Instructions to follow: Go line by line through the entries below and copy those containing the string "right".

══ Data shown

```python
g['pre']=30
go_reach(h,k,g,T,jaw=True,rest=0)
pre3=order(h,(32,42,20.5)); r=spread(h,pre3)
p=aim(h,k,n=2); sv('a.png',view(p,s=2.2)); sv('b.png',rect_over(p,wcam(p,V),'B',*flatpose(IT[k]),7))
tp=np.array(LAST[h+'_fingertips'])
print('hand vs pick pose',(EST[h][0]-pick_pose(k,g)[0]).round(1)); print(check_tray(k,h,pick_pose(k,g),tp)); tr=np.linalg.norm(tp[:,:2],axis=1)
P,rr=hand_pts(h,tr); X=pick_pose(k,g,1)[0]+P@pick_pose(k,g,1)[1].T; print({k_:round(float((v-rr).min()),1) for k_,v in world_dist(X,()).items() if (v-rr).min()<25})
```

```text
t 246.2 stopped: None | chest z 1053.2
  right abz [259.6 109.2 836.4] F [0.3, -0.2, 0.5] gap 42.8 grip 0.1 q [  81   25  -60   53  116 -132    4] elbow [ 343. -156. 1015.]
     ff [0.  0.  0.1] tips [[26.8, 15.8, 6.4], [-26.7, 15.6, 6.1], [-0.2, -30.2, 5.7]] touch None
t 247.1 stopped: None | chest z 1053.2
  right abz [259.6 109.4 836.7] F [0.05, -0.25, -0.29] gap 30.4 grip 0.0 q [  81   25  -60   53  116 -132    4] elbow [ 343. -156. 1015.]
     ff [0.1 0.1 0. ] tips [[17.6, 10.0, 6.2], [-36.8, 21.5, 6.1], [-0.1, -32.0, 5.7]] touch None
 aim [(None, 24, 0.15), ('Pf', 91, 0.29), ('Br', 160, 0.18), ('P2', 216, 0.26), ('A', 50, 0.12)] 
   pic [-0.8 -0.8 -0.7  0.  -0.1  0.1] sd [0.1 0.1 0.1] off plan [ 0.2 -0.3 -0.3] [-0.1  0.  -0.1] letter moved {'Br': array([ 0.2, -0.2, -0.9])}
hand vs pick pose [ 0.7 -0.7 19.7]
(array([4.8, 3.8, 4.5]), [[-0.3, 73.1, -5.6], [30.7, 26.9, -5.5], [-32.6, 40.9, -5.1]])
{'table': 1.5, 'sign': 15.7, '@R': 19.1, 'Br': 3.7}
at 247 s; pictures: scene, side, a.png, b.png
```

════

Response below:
  right abz [259.6 109.2 836.4] F [0.3, -0.2, 0.5] gap 42.8 grip 0.1 q [  81   25  -60   53  116 -132    4] elbow [ 343. -156. 1015.]
  right abz [259.6 109.4 836.7] F [0.05, -0.25, -0.29] gap 30.4 grip 0.0 q [  81   25  -60   53  116 -132    4] elbow [ 343. -156. 1015.]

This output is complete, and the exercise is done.